Normal microbial flora of YCP students

We are currently examining the normal microbial flora in BIO230 labs this month, with focus on skin carriage of Staphylococcus and characterization of specific species. I had stated in class that our samples (minus any personally identifying information) would be analyzed for epidemiologic trends for carriage among student populations, and that this project has been ongoing for about 5 years now.

The current Biology major working on this project, Corrine Cusick (YCP Bio Class of 2012,) was kind enough to share her data with me to summarize here so that the BIO230 students might be able to better understand the big picture of the project and how they fit into it. The graphic to the right represents data collected from the entire United States, and shows how a variety of S. aureus infections in health care settings have been increasing over the past decade, presenting a growing concern and challenge for health care workers.

Corrine’s project examined a new cohort of YCP students (Fall 2010/Spring 2011)  with nasal and skin-isolated samples grown in M-Staph broth to promote the enrichment of Staphylococcus. Samples were then streaked onto Mannitol Salts Agar, in order to identify putative colonies of S. aureus by their ability to ferment mannitol. Each student sample was then examined by the coagulase test to confirm the presence of S. aureus in the sample, and for expression of the antimicrobial resistance gene beta-lactamase.  These isolates were then correlated with reported student usage of gym facilities, and with working in a health care setting.  She then compared this data with similar datasets collected from the Fall 2007 term forward.

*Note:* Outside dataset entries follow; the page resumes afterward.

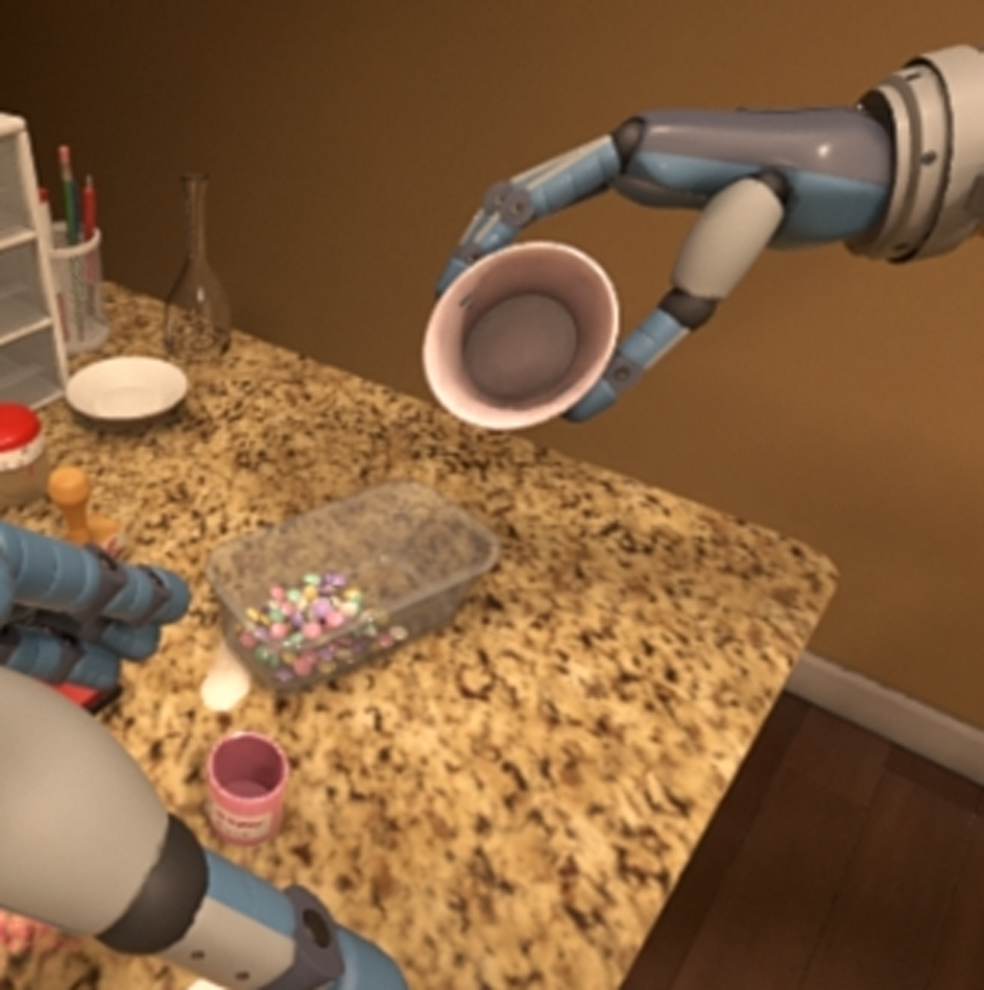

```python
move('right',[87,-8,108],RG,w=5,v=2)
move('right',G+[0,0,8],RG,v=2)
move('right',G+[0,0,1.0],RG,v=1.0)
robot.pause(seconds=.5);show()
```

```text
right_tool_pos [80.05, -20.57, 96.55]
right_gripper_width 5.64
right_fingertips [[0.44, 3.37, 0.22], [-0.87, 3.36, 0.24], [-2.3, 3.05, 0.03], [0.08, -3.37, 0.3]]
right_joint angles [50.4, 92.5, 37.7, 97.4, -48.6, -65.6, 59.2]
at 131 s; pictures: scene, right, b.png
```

Prevalence of S. aureus and beta-lactamase expressing S. aureus among YCP students, 2007 to 2011 HC/NHC = Health care/non-health care workers G/NG = Gym/non-gym use

Corrine’s full data set is shown here. As can be seen, there are gender differences in carriage of coagulase-positive S. aureus (%coag), with males showing a statistically significant difference from females, however the differences between genders for beta-lactamase expressing S. aureus was not statistically significant. Frequent gym use did not seem to be significant for either carriage of coagulase-positive SA, or for beta-lactamase positive SA, with no statistic difference in gender pooled groups. Health-care association however did demonstrate a significant risk factor for carrying beta-lactamase positive SA, with students who reported working in any health-care facility showing up to 50% higher carriage rates of antibiotic resistant SA isolates on their skin.

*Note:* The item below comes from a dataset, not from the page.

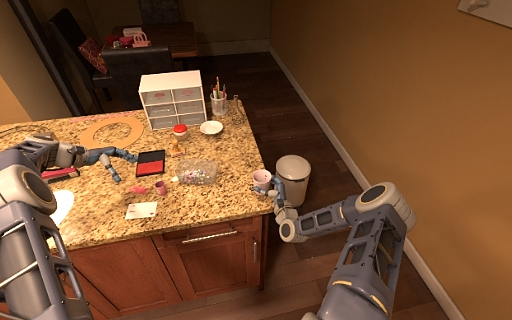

Corrine’s most significant conclusion follows that latter finding; overall in YCP student populations student carriage of coagulase-positive Staphylococcus aureus was within normally reported levels found nationwide, however these isolates were also positive of beta lactamase up to 47% of the time, which is significantly higher than the national average. The collected data on YCP students suggests that community acquired SA should be continued to be monitored.

The take home message is this: emergence of antibiotic resistant isolates of nosocomially-acquired infections continues to rise, and presents a tremendous problem for health care. Awareness of the presence of these organisms on our bodies, and active prevention of transmission to susceptible individuals will offer us the best opportunity to help our patients, and speed their recovery times.


About ycpmicro

My name is David Singleton, and I am an Associate Professor of Microbiology at York College of Pennsylvania. My main course is BIO230, a course taken by allied-health students at YCP. Views on this site are my own.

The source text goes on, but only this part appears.